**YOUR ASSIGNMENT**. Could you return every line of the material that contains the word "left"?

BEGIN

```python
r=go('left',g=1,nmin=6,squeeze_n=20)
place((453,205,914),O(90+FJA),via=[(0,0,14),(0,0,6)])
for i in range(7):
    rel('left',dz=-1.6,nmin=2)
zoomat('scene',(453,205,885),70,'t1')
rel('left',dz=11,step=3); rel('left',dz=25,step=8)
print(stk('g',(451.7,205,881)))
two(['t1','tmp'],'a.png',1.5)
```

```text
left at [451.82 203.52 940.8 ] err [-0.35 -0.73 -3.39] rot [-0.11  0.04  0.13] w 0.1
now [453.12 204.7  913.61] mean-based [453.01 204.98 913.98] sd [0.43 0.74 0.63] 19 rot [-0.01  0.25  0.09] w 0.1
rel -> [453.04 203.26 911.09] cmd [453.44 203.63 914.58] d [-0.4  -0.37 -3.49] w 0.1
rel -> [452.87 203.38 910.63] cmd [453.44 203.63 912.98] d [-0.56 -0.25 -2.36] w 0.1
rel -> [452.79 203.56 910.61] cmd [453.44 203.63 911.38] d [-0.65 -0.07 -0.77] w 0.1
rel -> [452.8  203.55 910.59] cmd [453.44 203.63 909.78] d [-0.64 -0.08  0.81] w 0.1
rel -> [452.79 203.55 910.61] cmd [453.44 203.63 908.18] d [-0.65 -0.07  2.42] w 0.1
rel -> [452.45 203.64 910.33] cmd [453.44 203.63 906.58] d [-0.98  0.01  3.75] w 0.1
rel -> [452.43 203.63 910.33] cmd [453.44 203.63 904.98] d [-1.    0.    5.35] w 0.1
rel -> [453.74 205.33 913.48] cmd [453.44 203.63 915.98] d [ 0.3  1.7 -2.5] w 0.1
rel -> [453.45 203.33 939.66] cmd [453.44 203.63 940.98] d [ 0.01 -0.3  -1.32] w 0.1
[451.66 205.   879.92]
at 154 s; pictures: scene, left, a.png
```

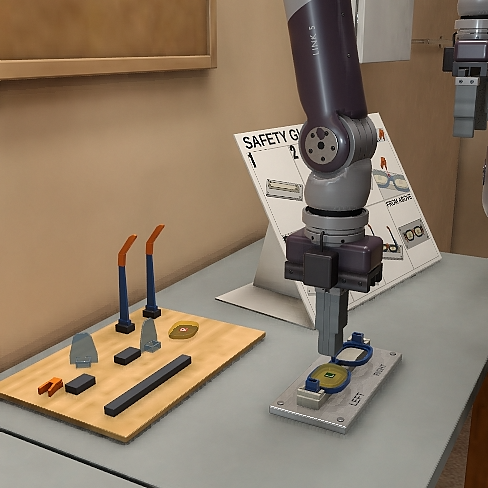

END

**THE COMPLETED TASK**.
r=go('left',g=1,nmin=6,squeeze_n=20)
    rel('left',dz=-1.6,nmin=2)
rel('left',dz=11,step=3); rel('left',dz=25,step=8)
left at [451.82 203.52 940.8 ] err [-0.35 -0.73 -3.39] rot [-0.11  0.04  0.13] w 0.1
at 154 s; pictures: scene, left, a.png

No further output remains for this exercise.